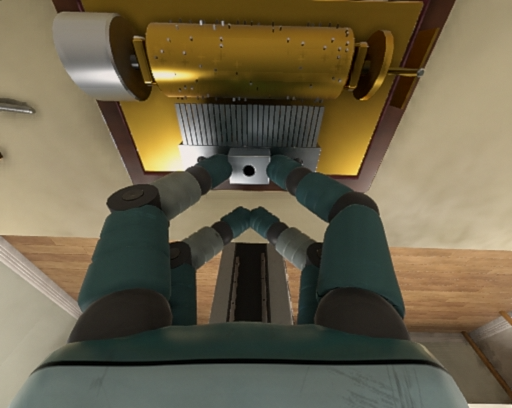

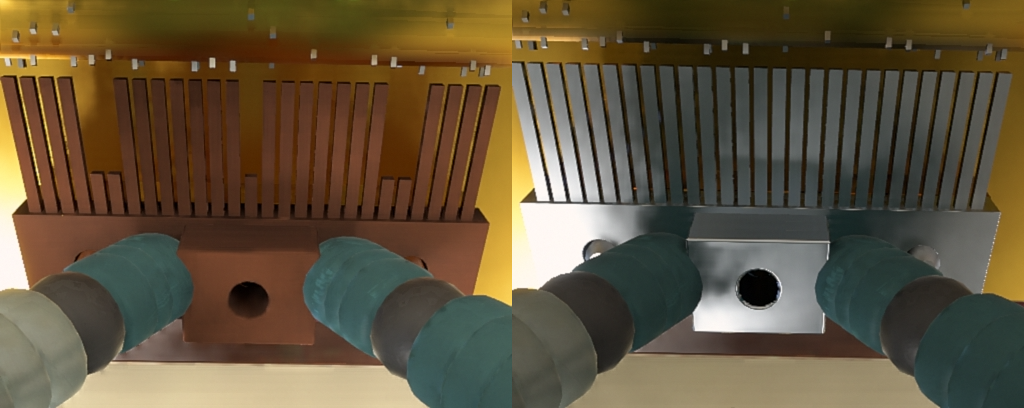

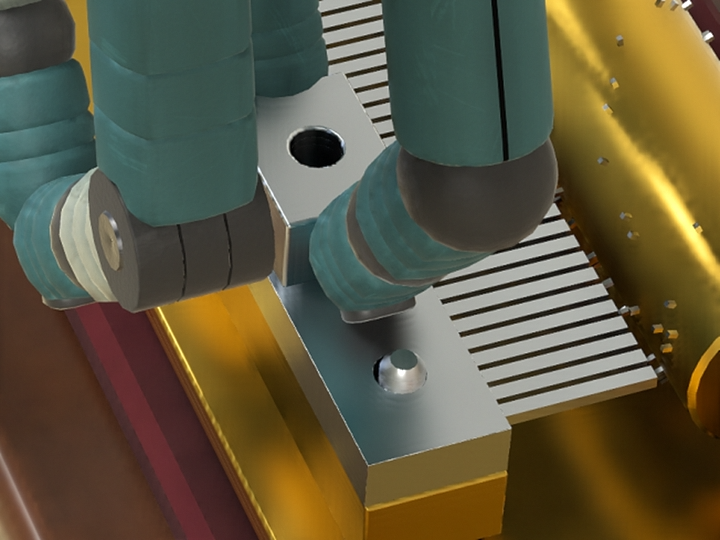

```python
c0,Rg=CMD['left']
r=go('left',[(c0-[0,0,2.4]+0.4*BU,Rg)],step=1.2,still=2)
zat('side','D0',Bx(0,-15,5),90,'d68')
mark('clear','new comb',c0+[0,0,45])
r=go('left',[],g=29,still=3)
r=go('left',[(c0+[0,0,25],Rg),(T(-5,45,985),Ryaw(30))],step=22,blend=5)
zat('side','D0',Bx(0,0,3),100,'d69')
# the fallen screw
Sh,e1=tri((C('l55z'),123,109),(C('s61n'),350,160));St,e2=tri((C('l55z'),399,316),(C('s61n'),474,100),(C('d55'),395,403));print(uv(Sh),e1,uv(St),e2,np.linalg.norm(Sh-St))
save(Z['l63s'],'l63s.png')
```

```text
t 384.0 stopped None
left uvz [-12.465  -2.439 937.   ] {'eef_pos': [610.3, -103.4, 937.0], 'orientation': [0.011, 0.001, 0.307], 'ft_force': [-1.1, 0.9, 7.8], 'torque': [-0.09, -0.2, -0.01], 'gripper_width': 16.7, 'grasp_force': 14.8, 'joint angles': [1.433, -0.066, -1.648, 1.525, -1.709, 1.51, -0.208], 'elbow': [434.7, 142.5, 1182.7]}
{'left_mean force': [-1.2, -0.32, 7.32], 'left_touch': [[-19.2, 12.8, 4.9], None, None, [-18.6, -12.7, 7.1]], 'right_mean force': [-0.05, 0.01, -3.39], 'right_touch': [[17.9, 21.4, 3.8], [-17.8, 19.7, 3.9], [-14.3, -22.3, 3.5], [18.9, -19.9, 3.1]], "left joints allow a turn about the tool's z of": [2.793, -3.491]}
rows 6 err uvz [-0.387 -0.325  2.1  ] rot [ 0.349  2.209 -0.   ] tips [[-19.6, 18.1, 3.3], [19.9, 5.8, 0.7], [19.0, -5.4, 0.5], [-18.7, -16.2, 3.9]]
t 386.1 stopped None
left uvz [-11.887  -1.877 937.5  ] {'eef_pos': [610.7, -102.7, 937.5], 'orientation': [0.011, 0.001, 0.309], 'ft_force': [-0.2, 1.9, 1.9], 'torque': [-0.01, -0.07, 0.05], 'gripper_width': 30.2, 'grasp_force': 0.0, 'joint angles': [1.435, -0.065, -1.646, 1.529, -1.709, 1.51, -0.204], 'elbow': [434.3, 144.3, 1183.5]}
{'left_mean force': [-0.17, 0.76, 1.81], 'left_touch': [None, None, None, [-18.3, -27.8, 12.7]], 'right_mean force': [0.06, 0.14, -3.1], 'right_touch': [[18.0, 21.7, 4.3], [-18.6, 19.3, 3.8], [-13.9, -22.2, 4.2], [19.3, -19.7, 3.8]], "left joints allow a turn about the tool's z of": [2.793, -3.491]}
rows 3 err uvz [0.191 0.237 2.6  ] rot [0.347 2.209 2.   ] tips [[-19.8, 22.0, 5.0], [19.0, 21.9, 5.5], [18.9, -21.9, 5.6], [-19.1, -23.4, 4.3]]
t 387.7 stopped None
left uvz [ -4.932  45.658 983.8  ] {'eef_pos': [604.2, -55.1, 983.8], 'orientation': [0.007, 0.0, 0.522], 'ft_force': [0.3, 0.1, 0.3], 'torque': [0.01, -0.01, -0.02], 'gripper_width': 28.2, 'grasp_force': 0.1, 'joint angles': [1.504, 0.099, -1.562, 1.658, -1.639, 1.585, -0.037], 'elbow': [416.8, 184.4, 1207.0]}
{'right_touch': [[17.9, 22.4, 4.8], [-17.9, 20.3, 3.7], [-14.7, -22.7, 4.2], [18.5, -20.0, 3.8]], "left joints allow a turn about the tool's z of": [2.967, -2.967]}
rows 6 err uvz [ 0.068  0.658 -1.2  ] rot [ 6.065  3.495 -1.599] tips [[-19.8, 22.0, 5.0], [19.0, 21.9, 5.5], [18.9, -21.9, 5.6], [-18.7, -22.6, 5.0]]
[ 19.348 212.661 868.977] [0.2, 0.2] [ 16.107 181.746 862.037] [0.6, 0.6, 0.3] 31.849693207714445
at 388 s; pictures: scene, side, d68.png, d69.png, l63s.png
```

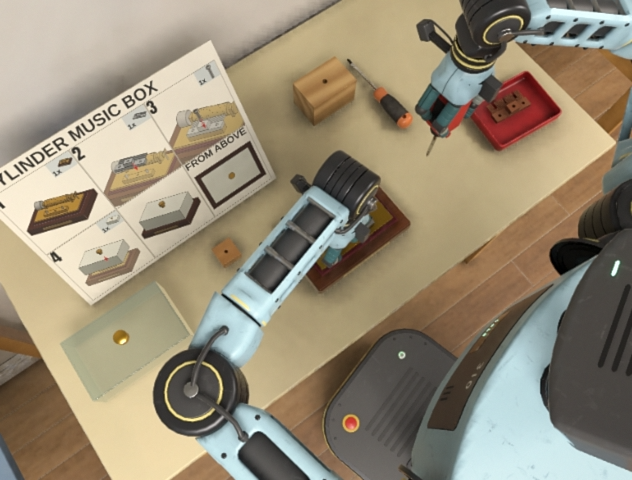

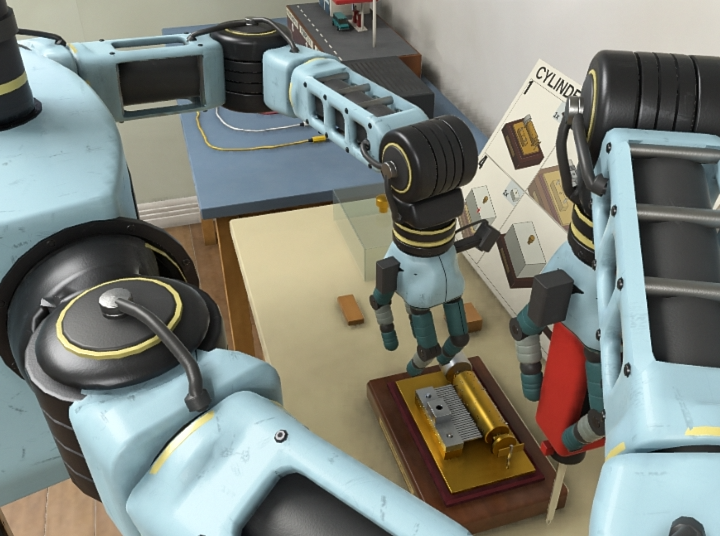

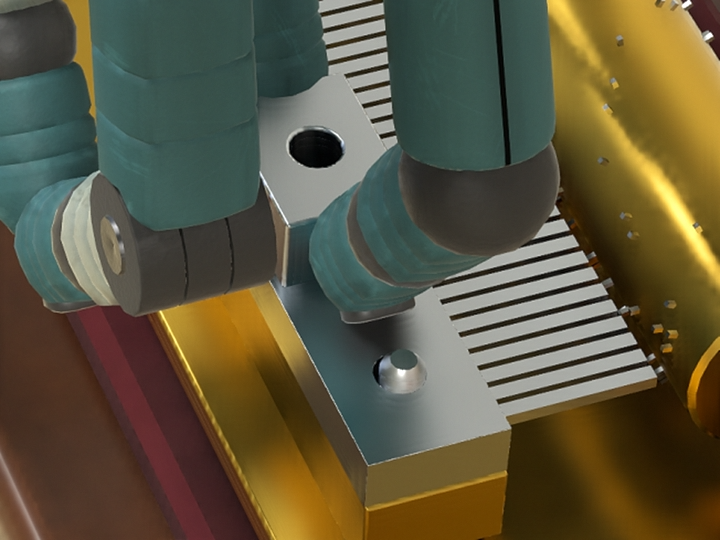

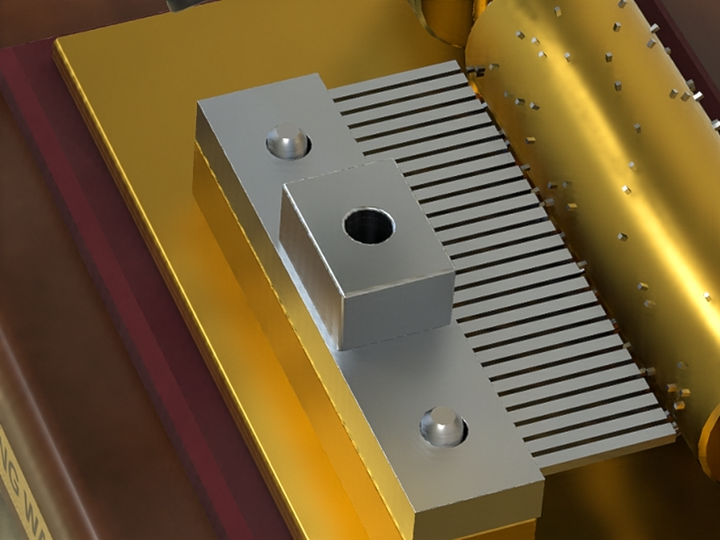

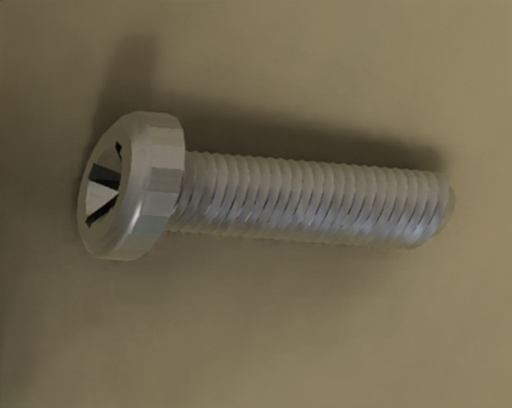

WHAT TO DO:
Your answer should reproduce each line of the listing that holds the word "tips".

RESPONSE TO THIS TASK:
rows 6 err uvz [-0.387 -0.325  2.1  ] rot [ 0.349  2.209 -0.   ] tips [[-19.6, 18.1, 3.3], [19.9, 5.8, 0.7], [19.0, -5.4, 0.5], [-18.7, -16.2, 3.9]]
rows 3 err uvz [0.191 0.237 2.6  ] rot [0.347 2.209 2.   ] tips [[-19.8, 22.0, 5.0], [19.0, 21.9, 5.5], [18.9, -21.9, 5.6], [-19.1, -23.4, 4.3]]
rows 6 err uvz [ 0.068  0.658 -1.2  ] rot [ 6.065  3.495 -1.599] tips [[-19.8, 22.0, 5.0], [19.0, 21.9, 5.5], [18.9, -21.9, 5.6], [-18.7, -22.6, 5.0]]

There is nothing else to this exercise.